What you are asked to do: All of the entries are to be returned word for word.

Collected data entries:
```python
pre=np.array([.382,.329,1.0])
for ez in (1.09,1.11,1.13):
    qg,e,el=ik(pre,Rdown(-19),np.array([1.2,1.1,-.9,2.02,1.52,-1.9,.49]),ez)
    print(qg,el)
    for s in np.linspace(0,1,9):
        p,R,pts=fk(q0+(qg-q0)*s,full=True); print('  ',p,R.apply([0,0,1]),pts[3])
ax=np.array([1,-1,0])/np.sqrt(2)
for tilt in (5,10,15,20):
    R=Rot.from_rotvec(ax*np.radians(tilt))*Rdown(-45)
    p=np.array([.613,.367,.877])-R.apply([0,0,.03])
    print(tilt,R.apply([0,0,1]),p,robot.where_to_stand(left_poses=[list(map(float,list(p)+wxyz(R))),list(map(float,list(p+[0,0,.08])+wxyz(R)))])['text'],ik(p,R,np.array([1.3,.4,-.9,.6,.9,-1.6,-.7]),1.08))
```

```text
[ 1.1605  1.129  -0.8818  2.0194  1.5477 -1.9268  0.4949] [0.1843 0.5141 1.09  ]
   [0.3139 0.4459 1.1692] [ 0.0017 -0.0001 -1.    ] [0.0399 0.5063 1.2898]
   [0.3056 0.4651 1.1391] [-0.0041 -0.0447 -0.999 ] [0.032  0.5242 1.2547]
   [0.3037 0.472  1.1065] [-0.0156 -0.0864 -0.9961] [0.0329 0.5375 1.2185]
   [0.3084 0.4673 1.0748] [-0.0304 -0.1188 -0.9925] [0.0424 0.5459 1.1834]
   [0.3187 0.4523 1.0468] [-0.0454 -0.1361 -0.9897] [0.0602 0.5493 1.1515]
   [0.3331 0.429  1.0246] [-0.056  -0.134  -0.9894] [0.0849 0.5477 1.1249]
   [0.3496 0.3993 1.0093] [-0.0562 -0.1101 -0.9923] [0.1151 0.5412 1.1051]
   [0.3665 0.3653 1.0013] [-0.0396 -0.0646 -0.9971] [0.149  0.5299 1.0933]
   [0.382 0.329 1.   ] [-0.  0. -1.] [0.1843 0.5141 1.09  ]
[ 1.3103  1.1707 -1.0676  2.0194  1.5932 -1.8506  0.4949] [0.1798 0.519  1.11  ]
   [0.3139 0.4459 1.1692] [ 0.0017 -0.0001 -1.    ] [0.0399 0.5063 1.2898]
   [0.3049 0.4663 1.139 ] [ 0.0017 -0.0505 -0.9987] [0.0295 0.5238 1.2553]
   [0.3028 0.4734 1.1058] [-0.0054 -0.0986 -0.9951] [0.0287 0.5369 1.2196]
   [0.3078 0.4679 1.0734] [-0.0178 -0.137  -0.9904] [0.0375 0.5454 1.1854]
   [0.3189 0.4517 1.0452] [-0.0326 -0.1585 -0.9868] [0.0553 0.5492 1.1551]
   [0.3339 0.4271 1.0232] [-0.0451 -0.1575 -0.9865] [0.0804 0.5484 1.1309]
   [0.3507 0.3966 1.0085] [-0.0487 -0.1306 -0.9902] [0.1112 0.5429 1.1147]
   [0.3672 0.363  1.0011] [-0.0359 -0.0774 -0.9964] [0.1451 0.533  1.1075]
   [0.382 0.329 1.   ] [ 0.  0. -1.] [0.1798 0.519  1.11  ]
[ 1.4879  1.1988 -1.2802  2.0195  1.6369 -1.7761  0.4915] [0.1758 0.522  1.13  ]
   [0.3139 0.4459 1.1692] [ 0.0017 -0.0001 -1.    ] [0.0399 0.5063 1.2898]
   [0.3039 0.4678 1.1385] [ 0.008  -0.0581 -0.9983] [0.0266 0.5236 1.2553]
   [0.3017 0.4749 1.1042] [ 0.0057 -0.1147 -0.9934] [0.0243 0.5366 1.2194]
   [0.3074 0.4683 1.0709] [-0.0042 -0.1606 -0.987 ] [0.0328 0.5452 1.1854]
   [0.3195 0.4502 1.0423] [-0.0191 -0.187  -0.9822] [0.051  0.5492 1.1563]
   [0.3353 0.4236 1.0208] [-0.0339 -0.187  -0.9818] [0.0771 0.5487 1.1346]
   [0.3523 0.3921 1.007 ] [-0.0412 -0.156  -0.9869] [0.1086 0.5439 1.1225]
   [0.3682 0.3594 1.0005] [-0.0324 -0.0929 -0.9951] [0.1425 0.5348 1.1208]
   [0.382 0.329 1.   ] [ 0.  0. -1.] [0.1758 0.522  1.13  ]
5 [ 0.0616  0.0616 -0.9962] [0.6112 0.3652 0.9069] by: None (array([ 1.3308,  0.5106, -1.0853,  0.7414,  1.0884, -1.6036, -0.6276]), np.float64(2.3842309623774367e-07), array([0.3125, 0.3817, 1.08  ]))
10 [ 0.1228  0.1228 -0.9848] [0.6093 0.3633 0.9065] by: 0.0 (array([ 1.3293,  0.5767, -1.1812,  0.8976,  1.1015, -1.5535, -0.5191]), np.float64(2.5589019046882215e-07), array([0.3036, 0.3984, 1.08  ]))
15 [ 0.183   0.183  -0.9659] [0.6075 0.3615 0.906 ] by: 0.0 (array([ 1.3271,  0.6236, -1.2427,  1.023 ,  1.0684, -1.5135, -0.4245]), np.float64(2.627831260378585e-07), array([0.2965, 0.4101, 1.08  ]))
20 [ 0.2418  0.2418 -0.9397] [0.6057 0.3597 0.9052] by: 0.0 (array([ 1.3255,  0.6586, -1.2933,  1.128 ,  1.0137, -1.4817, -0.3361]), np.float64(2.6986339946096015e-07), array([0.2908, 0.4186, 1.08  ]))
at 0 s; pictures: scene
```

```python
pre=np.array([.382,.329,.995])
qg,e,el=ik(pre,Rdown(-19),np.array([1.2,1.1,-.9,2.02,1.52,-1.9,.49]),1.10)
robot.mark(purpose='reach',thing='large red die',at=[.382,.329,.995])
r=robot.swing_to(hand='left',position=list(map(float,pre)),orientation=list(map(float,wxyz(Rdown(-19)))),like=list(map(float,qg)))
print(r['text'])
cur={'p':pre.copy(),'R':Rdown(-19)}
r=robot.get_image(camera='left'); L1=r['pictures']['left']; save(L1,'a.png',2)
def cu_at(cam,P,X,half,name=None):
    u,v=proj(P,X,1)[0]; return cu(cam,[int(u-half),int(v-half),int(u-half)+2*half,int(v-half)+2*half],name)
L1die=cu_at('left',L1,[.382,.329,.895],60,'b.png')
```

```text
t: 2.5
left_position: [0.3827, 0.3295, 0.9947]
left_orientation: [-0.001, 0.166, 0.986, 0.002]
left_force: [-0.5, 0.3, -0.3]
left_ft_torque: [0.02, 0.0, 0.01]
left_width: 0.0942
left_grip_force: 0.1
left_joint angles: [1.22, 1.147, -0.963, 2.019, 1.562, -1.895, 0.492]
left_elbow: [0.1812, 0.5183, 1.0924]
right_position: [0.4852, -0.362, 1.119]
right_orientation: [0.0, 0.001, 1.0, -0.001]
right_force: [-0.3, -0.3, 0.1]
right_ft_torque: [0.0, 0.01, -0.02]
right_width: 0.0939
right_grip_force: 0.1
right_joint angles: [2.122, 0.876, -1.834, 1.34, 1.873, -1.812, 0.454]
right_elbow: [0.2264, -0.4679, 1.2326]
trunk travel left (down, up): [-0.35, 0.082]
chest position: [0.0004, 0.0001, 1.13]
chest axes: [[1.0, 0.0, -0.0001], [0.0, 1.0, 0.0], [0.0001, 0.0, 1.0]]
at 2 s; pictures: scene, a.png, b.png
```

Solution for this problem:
```python
pre=np.array([.382,.329,1.0])
for ez in (1.09,1.11,1.13):
    qg,e,el=ik(pre,Rdown(-19),np.array([1.2,1.1,-.9,2.02,1.52,-1.9,.49]),ez)
    print(qg,el)
    for s in np.linspace(0,1,9):
        p,R,pts=fk(q0+(qg-q0)*s,full=True); print('  ',p,R.apply([0,0,1]),pts[3])
ax=np.array([1,-1,0])/np.sqrt(2)
for tilt in (5,10,15,20):
    R=Rot.from_rotvec(ax*np.radians(tilt))*Rdown(-45)
    p=np.array([.613,.367,.877])-R.apply([0,0,.03])
    print(tilt,R.apply([0,0,1]),p,robot.where_to_stand(left_poses=[list(map(float,list(p)+wxyz(R))),list(map(float,list(p+[0,0,.08])+wxyz(R)))])['text'],ik(p,R,np.array([1.3,.4,-.9,.6,.9,-1.6,-.7]),1.08))
```

```text
[ 1.1605  1.129  -0.8818  2.0194  1.5477 -1.9268  0.4949] [0.1843 0.5141 1.09  ]
   [0.3139 0.4459 1.1692] [ 0.0017 -0.0001 -1.    ] [0.0399 0.5063 1.2898]
   [0.3056 0.4651 1.1391] [-0.0041 -0.0447 -0.999 ] [0.032  0.5242 1.2547]
   [0.3037 0.472  1.1065] [-0.0156 -0.0864 -0.9961] [0.0329 0.5375 1.2185]
   [0.3084 0.4673 1.0748] [-0.0304 -0.1188 -0.9925] [0.0424 0.5459 1.1834]
   [0.3187 0.4523 1.0468] [-0.0454 -0.1361 -0.9897] [0.0602 0.5493 1.1515]
   [0.3331 0.429  1.0246] [-0.056  -0.134  -0.9894] [0.0849 0.5477 1.1249]
   [0.3496 0.3993 1.0093] [-0.0562 -0.1101 -0.9923] [0.1151 0.5412 1.1051]
   [0.3665 0.3653 1.0013] [-0.0396 -0.0646 -0.9971] [0.149  0.5299 1.0933]
   [0.382 0.329 1.   ] [-0.  0. -1.] [0.1843 0.5141 1.09  ]
[ 1.3103  1.1707 -1.0676  2.0194  1.5932 -1.8506  0.4949] [0.1798 0.519  1.11  ]
   [0.3139 0.4459 1.1692] [ 0.0017 -0.0001 -1.    ] [0.0399 0.5063 1.2898]
   [0.3049 0.4663 1.139 ] [ 0.0017 -0.0505 -0.9987] [0.0295 0.5238 1.2553]
   [0.3028 0.4734 1.1058] [-0.0054 -0.0986 -0.9951] [0.0287 0.5369 1.2196]
   [0.3078 0.4679 1.0734] [-0.0178 -0.137  -0.9904] [0.0375 0.5454 1.1854]
   [0.3189 0.4517 1.0452] [-0.0326 -0.1585 -0.9868] [0.0553 0.5492 1.1551]
   [0.3339 0.4271 1.0232] [-0.0451 -0.1575 -0.9865] [0.0804 0.5484 1.1309]
   [0.3507 0.3966 1.0085] [-0.0487 -0.1306 -0.9902] [0.1112 0.5429 1.1147]
   [0.3672 0.363  1.0011] [-0.0359 -0.0774 -0.9964] [0.1451 0.533  1.1075]
   [0.382 0.329 1.   ] [ 0.  0. -1.] [0.1798 0.519  1.11  ]
[ 1.4879  1.1988 -1.2802  2.0195  1.6369 -1.7761  0.4915] [0.1758 0.522  1.13  ]
   [0.3139 0.4459 1.1692] [ 0.0017 -0.0001 -1.    ] [0.0399 0.5063 1.2898]
   [0.3039 0.4678 1.1385] [ 0.008  -0.0581 -0.9983] [0.0266 0.5236 1.2553]
   [0.3017 0.4749 1.1042] [ 0.0057 -0.1147 -0.9934] [0.0243 0.5366 1.2194]
   [0.3074 0.4683 1.0709] [-0.0042 -0.1606 -0.987 ] [0.0328 0.5452 1.1854]
   [0.3195 0.4502 1.0423] [-0.0191 -0.187  -0.9822] [0.051  0.5492 1.1563]
   [0.3353 0.4236 1.0208] [-0.0339 -0.187  -0.9818] [0.0771 0.5487 1.1346]
   [0.3523 0.3921 1.007 ] [-0.0412 -0.156  -0.9869] [0.1086 0.5439 1.1225]
   [0.3682 0.3594 1.0005] [-0.0324 -0.0929 -0.9951] [0.1425 0.5348 1.1208]
   [0.382 0.329 1.   ] [ 0.  0. -1.] [0.1758 0.522  1.13  ]
5 [ 0.0616  0.0616 -0.9962] [0.6112 0.3652 0.9069] by: None (array([ 1.3308,  0.5106, -1.0853,  0.7414,  1.0884, -1.6036, -0.6276]), np.float64(2.3842309623774367e-07), array([0.3125, 0.3817, 1.08  ]))
10 [ 0.1228  0.1228 -0.9848] [0.6093 0.3633 0.9065] by: 0.0 (array([ 1.3293,  0.5767, -1.1812,  0.8976,  1.1015, -1.5535, -0.5191]), np.float64(2.5589019046882215e-07), array([0.3036, 0.3984, 1.08  ]))
15 [ 0.183   0.183  -0.9659] [0.6075 0.3615 0.906 ] by: 0.0 (array([ 1.3271,  0.6236, -1.2427,  1.023 ,  1.0684, -1.5135, -0.4245]), np.float64(2.627831260378585e-07), array([0.2965, 0.4101, 1.08  ]))
20 [ 0.2418  0.2418 -0.9397] [0.6057 0.3597 0.9052] by: 0.0 (array([ 1.3255,  0.6586, -1.2933,  1.128 ,  1.0137, -1.4817, -0.3361]), np.float64(2.6986339946096015e-07), array([0.2908, 0.4186, 1.08  ]))
at 0 s; pictures: scene
```

```python
pre=np.array([.382,.329,.995])
qg,e,el=ik(pre,Rdown(-19),np.array([1.2,1.1,-.9,2.02,1.52,-1.9,.49]),1.10)
robot.mark(purpose='reach',thing='large red die',at=[.382,.329,.995])
r=robot.swing_to(hand='left',position=list(map(float,pre)),orientation=list(map(float,wxyz(Rdown(-19)))),like=list(map(float,qg)))
print(r['text'])
cur={'p':pre.copy(),'R':Rdown(-19)}
r=robot.get_image(camera='left'); L1=r['pictures']['left']; save(L1,'a.png',2)
def cu_at(cam,P,X,half,name=None):
    u,v=proj(P,X,1)[0]; return cu(cam,[int(u-half),int(v-half),int(u-half)+2*half,int(v-half)+2*half],name)
L1die=cu_at('left',L1,[.382,.329,.895],60,'b.png')
```

```text
t: 2.5
left_position: [0.3827, 0.3295, 0.9947]
left_orientation: [-0.001, 0.166, 0.986, 0.002]
left_force: [-0.5, 0.3, -0.3]
left_ft_torque: [0.02, 0.0, 0.01]
left_width: 0.0942
left_grip_force: 0.1
left_joint angles: [1.22, 1.147, -0.963, 2.019, 1.562, -1.895, 0.492]
left_elbow: [0.1812, 0.5183, 1.0924]
right_position: [0.4852, -0.362, 1.119]
right_orientation: [0.0, 0.001, 1.0, -0.001]
right_force: [-0.3, -0.3, 0.1]
right_ft_torque: [0.0, 0.01, -0.02]
right_width: 0.0939
right_grip_force: 0.1
right_joint angles: [2.122, 0.876, -1.834, 1.34, 1.873, -1.812, 0.454]
right_elbow: [0.2264, -0.4679, 1.2326]
trunk travel left (down, up): [-0.35, 0.082]
chest position: [0.0004, 0.0001, 1.13]
chest axes: [[1.0, 0.0, -0.0001], [0.0, 1.0, 0.0], [0.0001, 0.0, 1.0]]
at 2 s; pictures: scene, a.png, b.png
```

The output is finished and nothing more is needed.